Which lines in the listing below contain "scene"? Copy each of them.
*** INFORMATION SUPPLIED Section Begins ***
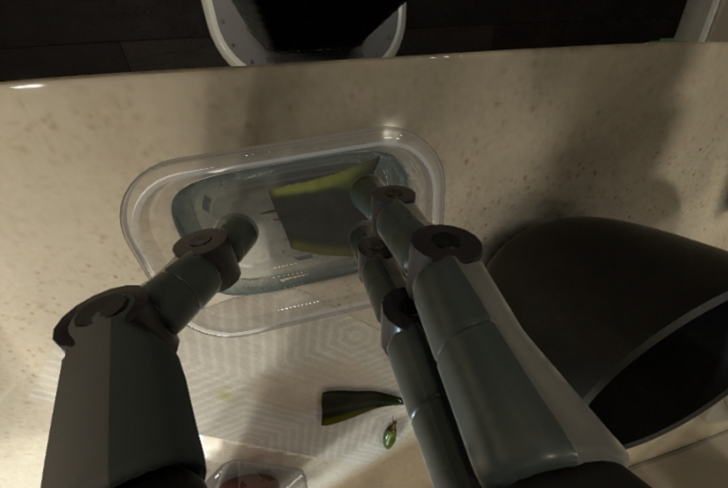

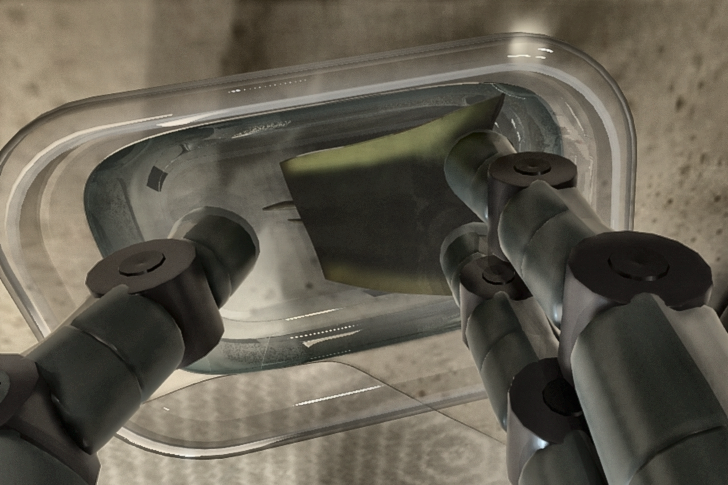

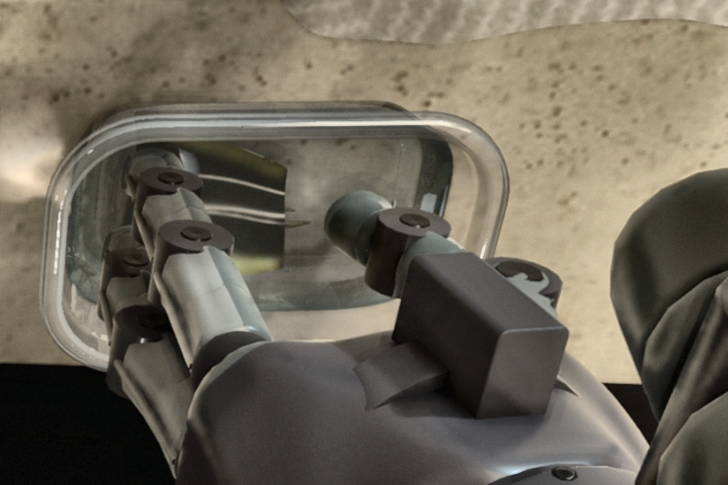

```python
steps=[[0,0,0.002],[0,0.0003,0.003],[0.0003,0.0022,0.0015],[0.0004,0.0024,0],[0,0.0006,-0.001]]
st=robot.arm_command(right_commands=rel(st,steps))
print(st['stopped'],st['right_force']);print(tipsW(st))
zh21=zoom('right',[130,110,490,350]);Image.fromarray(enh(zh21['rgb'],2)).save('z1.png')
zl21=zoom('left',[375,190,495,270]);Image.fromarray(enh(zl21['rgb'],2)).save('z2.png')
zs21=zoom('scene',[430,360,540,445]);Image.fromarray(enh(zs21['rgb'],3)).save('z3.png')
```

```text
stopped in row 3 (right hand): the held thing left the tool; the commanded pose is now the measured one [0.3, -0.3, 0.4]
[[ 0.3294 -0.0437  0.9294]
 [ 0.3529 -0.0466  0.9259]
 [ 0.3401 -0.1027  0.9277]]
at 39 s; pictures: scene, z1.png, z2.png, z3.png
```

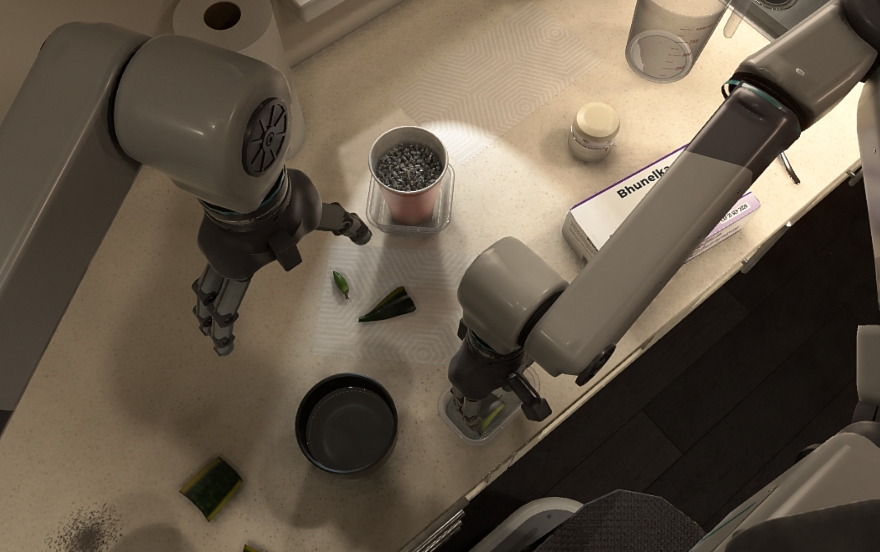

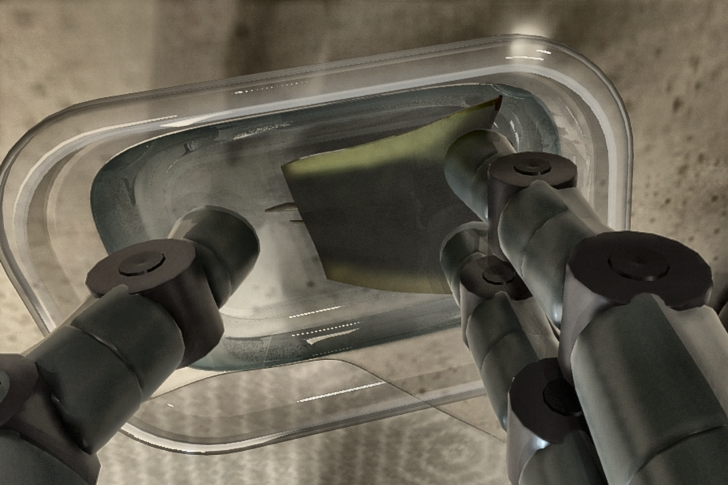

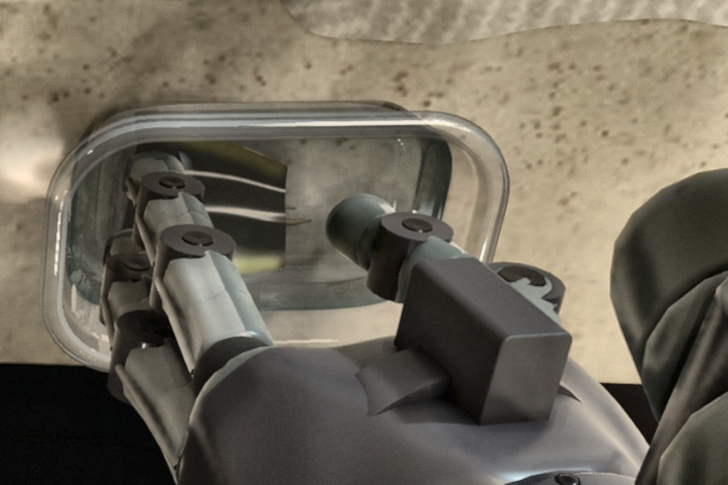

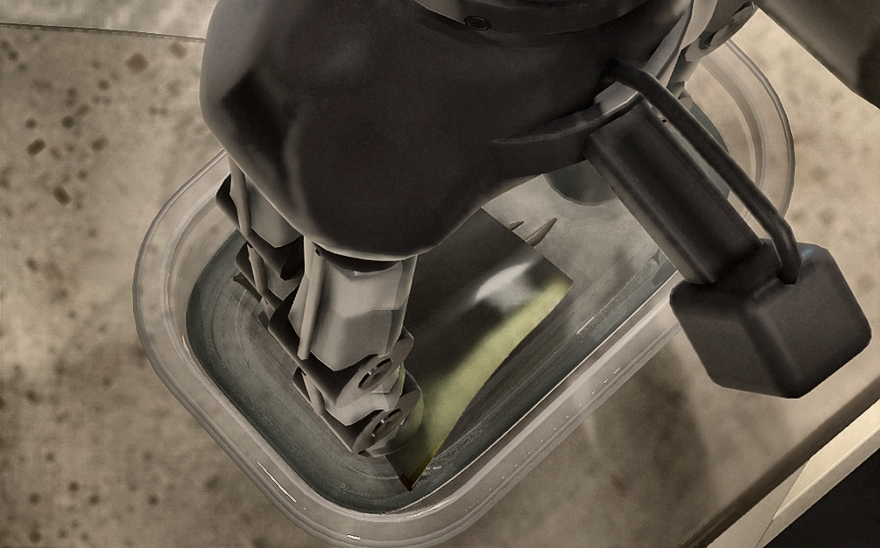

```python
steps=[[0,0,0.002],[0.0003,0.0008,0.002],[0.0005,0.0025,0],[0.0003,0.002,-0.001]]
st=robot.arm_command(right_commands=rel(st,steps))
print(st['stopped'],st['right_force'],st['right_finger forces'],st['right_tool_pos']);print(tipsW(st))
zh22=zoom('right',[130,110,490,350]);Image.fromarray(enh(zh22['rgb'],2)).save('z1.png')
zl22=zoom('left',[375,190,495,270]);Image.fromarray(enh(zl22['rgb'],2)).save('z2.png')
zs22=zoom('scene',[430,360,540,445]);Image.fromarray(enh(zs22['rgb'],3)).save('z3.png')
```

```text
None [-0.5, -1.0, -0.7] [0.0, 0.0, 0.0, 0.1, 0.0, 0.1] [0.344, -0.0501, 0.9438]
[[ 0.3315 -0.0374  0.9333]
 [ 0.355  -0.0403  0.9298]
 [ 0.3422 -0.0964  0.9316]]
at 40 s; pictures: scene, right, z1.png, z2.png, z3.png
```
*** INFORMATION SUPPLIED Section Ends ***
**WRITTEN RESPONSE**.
zs21=zoom('scene',[430,360,540,445]);Image.fromarray(enh(zs21['rgb'],3)).save('z3.png')
at 39 s; pictures: scene, z1.png, z2.png, z3.png
zs22=zoom('scene',[430,360,540,445]);Image.fromarray(enh(zs22['rgb'],3)).save('z3.png')
at 40 s; pictures: scene, right, z1.png, z2.png, z3.png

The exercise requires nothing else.